GCSS-Army will integrate tactical logistics enterprise information for leaders and decision-makers in order to provide a single picture for maneuver and sustainment that they will use to manage combat power. Success will be gained from GCSS-Army only if each echelon, from the operator to commander, knows its role and functionality.
I am hearing from the field that proficiency comes with use, more use, training, and more training. Setting aside time, maybe multiple times, is vitally important in order to ensure Soldiers and leaders can effectively operate and manage GCSS-Army's functions and management tools.

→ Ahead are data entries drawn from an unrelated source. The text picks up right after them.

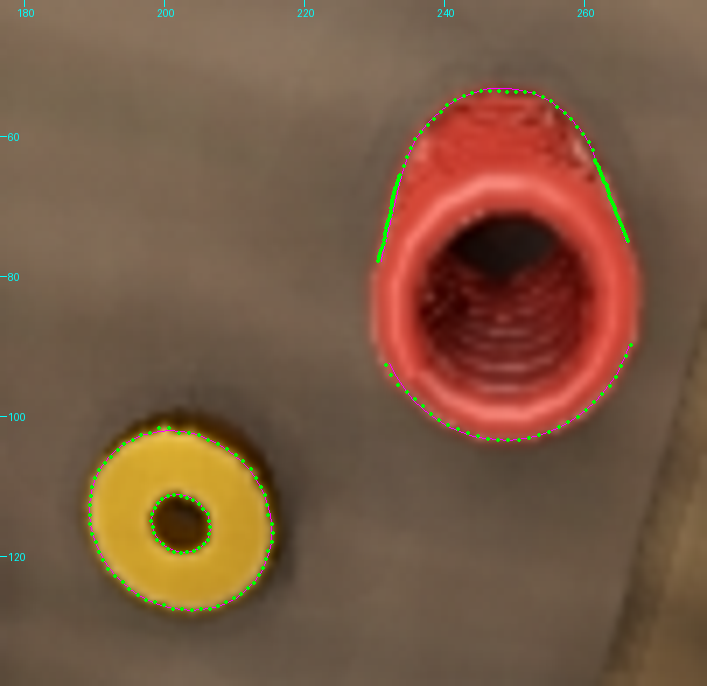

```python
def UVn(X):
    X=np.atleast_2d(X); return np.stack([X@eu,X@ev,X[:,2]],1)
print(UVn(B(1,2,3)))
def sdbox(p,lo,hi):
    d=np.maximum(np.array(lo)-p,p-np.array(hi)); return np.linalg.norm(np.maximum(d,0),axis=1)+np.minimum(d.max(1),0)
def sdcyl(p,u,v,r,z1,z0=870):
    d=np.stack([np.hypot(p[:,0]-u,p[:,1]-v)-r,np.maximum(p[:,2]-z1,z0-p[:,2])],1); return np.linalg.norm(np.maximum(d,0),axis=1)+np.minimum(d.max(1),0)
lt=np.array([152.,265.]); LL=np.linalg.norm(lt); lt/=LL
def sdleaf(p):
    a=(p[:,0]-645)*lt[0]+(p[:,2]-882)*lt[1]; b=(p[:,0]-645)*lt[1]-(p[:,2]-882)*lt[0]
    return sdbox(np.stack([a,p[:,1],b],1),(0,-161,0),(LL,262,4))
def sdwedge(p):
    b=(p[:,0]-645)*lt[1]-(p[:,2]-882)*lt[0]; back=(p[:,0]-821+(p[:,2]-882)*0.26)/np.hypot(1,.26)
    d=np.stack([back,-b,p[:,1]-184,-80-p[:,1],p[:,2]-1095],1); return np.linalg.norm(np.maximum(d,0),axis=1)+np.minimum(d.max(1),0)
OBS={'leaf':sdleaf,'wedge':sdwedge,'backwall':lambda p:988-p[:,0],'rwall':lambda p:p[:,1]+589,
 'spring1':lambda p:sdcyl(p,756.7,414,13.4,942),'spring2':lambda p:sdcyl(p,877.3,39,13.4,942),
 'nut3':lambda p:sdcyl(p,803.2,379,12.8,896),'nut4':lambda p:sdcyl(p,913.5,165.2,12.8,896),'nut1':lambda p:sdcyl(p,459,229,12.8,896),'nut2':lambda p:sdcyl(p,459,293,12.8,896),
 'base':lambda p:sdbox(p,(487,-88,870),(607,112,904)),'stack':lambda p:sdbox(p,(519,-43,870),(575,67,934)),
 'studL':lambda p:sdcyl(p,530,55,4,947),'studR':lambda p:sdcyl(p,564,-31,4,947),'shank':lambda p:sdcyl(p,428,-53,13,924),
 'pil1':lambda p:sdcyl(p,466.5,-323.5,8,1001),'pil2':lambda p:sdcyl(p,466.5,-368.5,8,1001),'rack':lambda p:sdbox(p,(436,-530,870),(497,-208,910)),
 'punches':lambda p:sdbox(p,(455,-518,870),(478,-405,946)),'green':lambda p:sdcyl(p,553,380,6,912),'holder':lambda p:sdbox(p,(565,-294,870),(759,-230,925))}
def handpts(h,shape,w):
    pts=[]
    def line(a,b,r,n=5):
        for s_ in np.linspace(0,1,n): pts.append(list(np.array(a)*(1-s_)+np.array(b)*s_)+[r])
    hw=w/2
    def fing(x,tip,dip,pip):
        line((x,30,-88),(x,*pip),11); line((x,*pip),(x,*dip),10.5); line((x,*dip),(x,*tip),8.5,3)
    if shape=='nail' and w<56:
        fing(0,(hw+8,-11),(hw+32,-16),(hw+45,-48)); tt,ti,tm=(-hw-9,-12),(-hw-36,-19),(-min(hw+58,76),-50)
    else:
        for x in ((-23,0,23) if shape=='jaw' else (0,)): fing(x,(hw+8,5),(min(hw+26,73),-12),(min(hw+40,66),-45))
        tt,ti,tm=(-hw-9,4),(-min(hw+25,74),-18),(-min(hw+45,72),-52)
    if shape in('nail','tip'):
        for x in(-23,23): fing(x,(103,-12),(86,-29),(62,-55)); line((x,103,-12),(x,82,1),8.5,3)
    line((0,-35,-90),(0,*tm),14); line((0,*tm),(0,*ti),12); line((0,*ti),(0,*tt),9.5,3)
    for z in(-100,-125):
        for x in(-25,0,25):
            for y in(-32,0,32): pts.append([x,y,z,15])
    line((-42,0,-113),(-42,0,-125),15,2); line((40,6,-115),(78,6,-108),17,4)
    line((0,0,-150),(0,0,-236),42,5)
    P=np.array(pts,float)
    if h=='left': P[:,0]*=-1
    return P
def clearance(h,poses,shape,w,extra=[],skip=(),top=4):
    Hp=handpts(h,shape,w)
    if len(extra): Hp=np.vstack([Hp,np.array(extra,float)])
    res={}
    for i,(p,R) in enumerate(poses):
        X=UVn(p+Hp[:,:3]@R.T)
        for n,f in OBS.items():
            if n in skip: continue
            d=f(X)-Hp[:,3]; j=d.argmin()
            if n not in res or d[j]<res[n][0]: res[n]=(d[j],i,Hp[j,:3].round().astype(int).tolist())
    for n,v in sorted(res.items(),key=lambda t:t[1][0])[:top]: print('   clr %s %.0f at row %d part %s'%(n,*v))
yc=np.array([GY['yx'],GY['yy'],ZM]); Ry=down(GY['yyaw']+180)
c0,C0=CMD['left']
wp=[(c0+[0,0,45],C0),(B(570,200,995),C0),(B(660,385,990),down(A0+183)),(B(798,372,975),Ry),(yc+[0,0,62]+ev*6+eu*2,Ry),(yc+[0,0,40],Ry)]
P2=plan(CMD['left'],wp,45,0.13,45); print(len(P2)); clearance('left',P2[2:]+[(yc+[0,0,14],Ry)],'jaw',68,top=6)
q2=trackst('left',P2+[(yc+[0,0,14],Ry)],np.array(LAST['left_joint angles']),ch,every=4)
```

We cannot afford not to maximize the system's capabilities.
Commanders at all echelons must understand the new dynamic environment that comes with Sustainable Readiness and the difference between rotational and surge operations. Leaders must embrace all aspects of materiel management in order to maximize unit readiness.
Maintenance and supply programs are not just logistics programs; leaders must understand and enforce these programs throughout their formations in order to sustain the momentum gained in the past year and to ensure formations are ready to "Fight Tonight" if called upon.
Maj. Gen. Ronald Kirklin is the FORSCOM G-4. Headquartered at Fort Bragg, North Carolina, FORSCOM provides training and readiness oversight for more than 750,000 active duty and reserve component Soldiers.
This article was published in the November-December 2017 issue of Army Sustainment magazine.